Participant recruitment and sampling
Purposive sampling included users and volunteers from both formal and informal food aid settings, with a focus on non-referral, community-led services to capture under-documented experiences (Sedgwick, Reference Sedgwick2013).
Nineteen participants were recruited: nine food bank users and ten volunteers. The final sample size was guided by principles of data saturation and information power rather than a predetermined numerical target. Recruitment continued until no substantially new themes or insights were emerging across interviews and sufficient depth had been achieved to address the study aims. The focused research question, inclusion of two analytically relevant participant groups, and use of in-depth semi-structured interviews contributed to high information power, supporting the adequacy of the sample size.
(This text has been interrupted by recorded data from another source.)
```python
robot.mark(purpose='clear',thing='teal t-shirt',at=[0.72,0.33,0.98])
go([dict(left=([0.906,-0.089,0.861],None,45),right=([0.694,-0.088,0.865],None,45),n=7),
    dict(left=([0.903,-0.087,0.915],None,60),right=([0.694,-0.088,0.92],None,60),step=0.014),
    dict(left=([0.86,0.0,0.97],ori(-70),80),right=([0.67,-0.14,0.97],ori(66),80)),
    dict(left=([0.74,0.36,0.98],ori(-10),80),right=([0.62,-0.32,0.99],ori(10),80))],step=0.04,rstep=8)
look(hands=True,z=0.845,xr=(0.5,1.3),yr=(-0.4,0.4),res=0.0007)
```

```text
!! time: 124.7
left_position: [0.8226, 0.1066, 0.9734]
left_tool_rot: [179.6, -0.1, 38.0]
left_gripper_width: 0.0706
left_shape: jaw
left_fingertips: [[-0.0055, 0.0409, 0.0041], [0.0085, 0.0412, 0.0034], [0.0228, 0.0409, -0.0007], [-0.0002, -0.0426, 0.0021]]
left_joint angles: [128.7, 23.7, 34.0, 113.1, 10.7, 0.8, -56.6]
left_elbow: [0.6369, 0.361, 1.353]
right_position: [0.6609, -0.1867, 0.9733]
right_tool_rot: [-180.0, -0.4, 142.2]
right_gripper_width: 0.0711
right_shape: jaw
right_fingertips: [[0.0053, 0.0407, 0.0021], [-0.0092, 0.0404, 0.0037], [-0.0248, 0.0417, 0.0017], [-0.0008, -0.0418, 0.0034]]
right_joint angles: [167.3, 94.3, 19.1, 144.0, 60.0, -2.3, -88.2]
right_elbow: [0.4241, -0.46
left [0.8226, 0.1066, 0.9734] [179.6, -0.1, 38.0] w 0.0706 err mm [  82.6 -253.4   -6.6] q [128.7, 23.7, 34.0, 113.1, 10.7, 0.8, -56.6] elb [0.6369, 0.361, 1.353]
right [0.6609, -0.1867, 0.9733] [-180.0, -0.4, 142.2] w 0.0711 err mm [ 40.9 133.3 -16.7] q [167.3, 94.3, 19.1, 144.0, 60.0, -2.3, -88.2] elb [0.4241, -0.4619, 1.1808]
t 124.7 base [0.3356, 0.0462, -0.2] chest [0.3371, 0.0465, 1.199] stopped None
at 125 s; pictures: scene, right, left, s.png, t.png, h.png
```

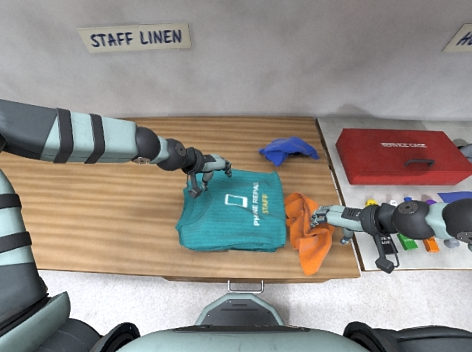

Recruitment occurred via personal and professional networks, including associates of the researcher and individuals identified through LinkedIn profiles that indicated volunteer or professional roles in food banks. Additional participants were approached in person at food banks with support from on-site volunteers. Food banks also distributed study information sheets detailing the research purpose, key topics, and ethical considerations.
Three users declined to participate, without providing reasons. The researcher had prior relationships with four participants (one volunteer and three users), while other participants were previously unknown.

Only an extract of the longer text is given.